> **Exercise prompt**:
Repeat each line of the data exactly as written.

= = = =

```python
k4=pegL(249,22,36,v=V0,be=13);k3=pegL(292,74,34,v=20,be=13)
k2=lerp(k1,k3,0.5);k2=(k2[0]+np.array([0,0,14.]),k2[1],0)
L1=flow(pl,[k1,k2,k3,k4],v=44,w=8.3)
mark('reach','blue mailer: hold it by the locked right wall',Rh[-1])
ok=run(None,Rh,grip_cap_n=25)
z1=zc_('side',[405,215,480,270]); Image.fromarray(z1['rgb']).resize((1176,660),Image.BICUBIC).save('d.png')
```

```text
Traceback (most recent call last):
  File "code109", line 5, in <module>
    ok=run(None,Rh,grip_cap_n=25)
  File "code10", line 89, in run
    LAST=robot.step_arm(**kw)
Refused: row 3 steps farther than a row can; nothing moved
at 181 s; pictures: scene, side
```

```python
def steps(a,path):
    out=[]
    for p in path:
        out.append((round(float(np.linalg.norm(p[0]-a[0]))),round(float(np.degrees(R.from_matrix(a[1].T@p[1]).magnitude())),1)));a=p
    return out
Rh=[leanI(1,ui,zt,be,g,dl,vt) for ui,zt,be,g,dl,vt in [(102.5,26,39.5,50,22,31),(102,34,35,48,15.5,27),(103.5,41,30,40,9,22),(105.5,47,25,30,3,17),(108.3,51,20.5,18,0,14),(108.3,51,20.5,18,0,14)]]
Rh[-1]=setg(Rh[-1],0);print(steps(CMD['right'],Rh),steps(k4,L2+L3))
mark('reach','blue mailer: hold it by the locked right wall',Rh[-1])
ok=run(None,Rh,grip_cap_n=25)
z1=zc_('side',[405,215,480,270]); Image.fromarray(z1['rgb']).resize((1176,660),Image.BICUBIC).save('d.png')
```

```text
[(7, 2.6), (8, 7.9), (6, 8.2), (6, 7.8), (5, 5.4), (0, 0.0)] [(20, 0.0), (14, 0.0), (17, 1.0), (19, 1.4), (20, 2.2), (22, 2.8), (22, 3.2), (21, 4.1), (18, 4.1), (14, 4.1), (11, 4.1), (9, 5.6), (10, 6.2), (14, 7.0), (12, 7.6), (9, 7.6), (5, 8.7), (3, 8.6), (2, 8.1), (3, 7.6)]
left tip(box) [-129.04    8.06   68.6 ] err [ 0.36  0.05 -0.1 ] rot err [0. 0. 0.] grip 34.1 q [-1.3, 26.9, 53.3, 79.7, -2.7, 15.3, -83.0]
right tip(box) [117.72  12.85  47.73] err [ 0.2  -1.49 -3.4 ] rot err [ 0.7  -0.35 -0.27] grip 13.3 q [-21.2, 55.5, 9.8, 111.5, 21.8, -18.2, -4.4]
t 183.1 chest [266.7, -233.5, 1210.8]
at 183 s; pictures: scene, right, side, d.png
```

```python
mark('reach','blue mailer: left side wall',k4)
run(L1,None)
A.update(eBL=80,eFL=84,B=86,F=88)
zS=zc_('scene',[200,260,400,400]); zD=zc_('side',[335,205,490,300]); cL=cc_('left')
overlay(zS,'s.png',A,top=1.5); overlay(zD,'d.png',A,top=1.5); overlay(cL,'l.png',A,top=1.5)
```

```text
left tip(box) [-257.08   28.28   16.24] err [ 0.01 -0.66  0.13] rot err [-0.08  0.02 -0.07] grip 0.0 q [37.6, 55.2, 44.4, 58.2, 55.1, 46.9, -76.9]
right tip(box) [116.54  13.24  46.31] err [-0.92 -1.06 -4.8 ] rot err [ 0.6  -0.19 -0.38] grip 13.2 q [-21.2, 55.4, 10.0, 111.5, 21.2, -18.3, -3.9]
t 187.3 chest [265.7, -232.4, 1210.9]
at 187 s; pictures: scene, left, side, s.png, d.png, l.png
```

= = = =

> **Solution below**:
```python
k4=pegL(249,22,36,v=V0,be=13);k3=pegL(292,74,34,v=20,be=13)
k2=lerp(k1,k3,0.5);k2=(k2[0]+np.array([0,0,14.]),k2[1],0)
L1=flow(pl,[k1,k2,k3,k4],v=44,w=8.3)
mark('reach','blue mailer: hold it by the locked right wall',Rh[-1])
ok=run(None,Rh,grip_cap_n=25)
z1=zc_('side',[405,215,480,270]); Image.fromarray(z1['rgb']).resize((1176,660),Image.BICUBIC).save('d.png')
```

```text
Traceback (most recent call last):
  File "code109", line 5, in <module>
    ok=run(None,Rh,grip_cap_n=25)
  File "code10", line 89, in run
    LAST=robot.step_arm(**kw)
Refused: row 3 steps farther than a row can; nothing moved
at 181 s; pictures: scene, side
```

```python
def steps(a,path):
    out=[]
    for p in path:
        out.append((round(float(np.linalg.norm(p[0]-a[0]))),round(float(np.degrees(R.from_matrix(a[1].T@p[1]).magnitude())),1)));a=p
    return out
Rh=[leanI(1,ui,zt,be,g,dl,vt) for ui,zt,be,g,dl,vt in [(102.5,26,39.5,50,22,31),(102,34,35,48,15.5,27),(103.5,41,30,40,9,22),(105.5,47,25,30,3,17),(108.3,51,20.5,18,0,14),(108.3,51,20.5,18,0,14)]]
Rh[-1]=setg(Rh[-1],0);print(steps(CMD['right'],Rh),steps(k4,L2+L3))
mark('reach','blue mailer: hold it by the locked right wall',Rh[-1])
ok=run(None,Rh,grip_cap_n=25)
z1=zc_('side',[405,215,480,270]); Image.fromarray(z1['rgb']).resize((1176,660),Image.BICUBIC).save('d.png')
```

```text
[(7, 2.6), (8, 7.9), (6, 8.2), (6, 7.8), (5, 5.4), (0, 0.0)] [(20, 0.0), (14, 0.0), (17, 1.0), (19, 1.4), (20, 2.2), (22, 2.8), (22, 3.2), (21, 4.1), (18, 4.1), (14, 4.1), (11, 4.1), (9, 5.6), (10, 6.2), (14, 7.0), (12, 7.6), (9, 7.6), (5, 8.7), (3, 8.6), (2, 8.1), (3, 7.6)]
left tip(box) [-129.04    8.06   68.6 ] err [ 0.36  0.05 -0.1 ] rot err [0. 0. 0.] grip 34.1 q [-1.3, 26.9, 53.3, 79.7, -2.7, 15.3, -83.0]
right tip(box) [117.72  12.85  47.73] err [ 0.2  -1.49 -3.4 ] rot err [ 0.7  -0.35 -0.27] grip 13.3 q [-21.2, 55.5, 9.8, 111.5, 21.8, -18.2, -4.4]
t 183.1 chest [266.7, -233.5, 1210.8]
at 183 s; pictures: scene, right, side, d.png
```

```python
mark('reach','blue mailer: left side wall',k4)
run(L1,None)
A.update(eBL=80,eFL=84,B=86,F=88)
zS=zc_('scene',[200,260,400,400]); zD=zc_('side',[335,205,490,300]); cL=cc_('left')
overlay(zS,'s.png',A,top=1.5); overlay(zD,'d.png',A,top=1.5); overlay(cL,'l.png',A,top=1.5)
```

```text
left tip(box) [-257.08   28.28   16.24] err [ 0.01 -0.66  0.13] rot err [-0.08  0.02 -0.07] grip 0.0 q [37.6, 55.2, 44.4, 58.2, 55.1, 46.9, -76.9]
right tip(box) [116.54  13.24  46.31] err [-0.92 -1.06 -4.8 ] rot err [ 0.6  -0.19 -0.38] grip 13.2 q [-21.2, 55.4, 10.0, 111.5, 21.2, -18.3, -3.9]
t 187.3 chest [265.7, -232.4, 1210.9]
at 187 s; pictures: scene, left, side, s.png, d.png, l.png
```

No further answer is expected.